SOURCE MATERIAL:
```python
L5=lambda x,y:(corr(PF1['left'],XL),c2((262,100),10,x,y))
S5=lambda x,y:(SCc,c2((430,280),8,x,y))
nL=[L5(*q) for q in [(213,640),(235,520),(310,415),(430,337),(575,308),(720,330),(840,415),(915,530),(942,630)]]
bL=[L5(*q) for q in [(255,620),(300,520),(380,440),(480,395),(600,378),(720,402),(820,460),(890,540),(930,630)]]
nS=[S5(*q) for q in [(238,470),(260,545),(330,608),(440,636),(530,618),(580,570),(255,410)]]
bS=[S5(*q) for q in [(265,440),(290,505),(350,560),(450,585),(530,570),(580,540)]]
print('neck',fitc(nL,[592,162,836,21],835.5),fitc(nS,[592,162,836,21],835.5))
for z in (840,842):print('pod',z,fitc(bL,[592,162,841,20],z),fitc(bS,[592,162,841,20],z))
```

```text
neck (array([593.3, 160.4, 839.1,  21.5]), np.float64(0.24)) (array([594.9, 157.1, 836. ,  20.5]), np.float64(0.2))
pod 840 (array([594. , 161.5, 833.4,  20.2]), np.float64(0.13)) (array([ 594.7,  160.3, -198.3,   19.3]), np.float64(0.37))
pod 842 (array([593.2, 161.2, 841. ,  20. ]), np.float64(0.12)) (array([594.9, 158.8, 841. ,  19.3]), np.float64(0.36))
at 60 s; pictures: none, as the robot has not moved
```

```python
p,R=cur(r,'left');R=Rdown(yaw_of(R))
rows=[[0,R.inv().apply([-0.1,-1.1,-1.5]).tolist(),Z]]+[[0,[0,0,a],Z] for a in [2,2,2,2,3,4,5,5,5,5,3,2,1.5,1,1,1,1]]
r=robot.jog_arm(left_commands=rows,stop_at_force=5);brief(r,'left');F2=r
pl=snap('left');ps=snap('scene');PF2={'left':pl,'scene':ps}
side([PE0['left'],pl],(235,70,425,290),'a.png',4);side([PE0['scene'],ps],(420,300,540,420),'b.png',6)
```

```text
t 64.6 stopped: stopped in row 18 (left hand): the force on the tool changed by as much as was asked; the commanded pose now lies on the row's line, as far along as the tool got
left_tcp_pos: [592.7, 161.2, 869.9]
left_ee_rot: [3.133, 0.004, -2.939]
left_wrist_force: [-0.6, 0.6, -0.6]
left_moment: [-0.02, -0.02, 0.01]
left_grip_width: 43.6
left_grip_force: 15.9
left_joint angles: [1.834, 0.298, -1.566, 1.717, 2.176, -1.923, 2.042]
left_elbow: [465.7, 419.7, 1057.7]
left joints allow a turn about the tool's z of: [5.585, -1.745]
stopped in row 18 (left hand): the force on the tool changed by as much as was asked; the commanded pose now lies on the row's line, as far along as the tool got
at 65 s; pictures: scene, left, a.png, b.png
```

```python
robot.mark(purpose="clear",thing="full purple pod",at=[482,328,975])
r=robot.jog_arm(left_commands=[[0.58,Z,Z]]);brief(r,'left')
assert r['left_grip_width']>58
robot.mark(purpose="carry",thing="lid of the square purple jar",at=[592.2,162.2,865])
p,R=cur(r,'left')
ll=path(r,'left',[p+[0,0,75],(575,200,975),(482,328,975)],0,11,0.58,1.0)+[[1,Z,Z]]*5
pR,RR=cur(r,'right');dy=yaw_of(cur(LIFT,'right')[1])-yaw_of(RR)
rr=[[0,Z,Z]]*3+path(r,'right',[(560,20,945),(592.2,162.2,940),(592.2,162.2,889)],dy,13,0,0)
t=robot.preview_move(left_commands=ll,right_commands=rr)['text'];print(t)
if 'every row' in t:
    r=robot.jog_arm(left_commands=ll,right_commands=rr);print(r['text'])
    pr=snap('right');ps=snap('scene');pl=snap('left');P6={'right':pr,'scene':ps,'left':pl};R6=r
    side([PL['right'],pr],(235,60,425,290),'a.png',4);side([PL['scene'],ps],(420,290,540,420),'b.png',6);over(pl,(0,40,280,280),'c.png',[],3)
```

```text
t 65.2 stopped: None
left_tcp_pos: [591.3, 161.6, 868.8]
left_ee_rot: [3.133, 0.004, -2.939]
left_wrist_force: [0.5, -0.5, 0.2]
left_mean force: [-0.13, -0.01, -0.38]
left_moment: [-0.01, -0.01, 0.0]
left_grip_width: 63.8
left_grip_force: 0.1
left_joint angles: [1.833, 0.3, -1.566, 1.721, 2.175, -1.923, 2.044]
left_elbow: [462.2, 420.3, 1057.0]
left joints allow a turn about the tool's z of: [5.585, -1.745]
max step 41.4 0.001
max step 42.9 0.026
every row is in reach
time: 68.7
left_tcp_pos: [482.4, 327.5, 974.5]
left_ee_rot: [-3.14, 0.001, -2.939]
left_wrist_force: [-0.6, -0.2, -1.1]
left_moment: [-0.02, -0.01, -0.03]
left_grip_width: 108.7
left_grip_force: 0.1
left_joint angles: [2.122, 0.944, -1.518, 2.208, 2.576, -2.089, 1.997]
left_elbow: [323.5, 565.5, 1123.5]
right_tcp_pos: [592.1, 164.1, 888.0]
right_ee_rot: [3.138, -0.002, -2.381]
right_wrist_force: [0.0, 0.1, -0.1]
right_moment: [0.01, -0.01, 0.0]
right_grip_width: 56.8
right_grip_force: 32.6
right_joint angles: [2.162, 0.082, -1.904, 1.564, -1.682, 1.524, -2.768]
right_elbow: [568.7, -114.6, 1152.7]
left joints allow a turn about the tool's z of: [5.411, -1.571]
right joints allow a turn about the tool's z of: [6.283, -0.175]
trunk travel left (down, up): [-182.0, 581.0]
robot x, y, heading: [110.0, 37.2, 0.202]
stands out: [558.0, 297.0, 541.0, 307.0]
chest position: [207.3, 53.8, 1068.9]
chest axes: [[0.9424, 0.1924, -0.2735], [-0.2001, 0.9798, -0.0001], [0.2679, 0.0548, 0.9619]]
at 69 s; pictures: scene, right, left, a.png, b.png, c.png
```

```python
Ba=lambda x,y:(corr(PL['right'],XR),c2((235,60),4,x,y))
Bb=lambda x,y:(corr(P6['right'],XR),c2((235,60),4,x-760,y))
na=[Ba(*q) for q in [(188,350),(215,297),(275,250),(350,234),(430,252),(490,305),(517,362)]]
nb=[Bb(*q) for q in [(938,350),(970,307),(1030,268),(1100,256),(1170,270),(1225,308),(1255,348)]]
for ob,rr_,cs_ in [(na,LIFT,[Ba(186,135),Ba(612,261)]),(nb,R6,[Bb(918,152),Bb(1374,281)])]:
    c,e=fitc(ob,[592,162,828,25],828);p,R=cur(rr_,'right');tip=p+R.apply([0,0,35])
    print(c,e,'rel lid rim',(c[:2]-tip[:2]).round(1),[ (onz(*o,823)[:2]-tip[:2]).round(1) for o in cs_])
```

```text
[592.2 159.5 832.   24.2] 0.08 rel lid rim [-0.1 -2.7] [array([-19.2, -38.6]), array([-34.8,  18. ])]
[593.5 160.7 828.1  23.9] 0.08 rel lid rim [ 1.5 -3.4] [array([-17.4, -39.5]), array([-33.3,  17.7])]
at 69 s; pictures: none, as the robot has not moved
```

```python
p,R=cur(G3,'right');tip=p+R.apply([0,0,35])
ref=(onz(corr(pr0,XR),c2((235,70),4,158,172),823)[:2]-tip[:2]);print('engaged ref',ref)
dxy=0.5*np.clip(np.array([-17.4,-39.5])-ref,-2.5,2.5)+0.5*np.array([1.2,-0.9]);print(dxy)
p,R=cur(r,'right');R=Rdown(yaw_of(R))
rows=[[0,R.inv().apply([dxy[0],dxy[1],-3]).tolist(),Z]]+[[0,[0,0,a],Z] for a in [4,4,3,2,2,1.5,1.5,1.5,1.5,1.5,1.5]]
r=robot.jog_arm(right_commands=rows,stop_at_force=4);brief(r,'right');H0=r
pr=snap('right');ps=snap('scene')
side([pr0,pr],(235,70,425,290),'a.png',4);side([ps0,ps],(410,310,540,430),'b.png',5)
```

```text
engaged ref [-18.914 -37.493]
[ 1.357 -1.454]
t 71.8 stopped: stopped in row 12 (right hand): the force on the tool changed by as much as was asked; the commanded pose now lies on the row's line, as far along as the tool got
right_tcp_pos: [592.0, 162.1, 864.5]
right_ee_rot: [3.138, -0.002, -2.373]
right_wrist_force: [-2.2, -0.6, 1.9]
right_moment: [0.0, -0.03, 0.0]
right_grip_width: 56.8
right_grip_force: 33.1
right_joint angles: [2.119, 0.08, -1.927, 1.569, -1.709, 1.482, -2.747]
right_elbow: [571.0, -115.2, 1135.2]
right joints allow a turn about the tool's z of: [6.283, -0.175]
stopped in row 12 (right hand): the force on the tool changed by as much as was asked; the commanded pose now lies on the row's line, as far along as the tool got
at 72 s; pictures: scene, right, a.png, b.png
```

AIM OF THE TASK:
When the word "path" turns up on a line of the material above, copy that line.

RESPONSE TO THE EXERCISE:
ll=path(r,'left',[p+[0,0,75],(575,200,975),(482,328,975)],0,11,0.58,1.0)+[[1,Z,Z]]*5
rr=[[0,Z,Z]]*3+path(r,'right',[(560,20,945),(592.2,162.2,940),(592.2,162.2,889)],dy,13,0,0)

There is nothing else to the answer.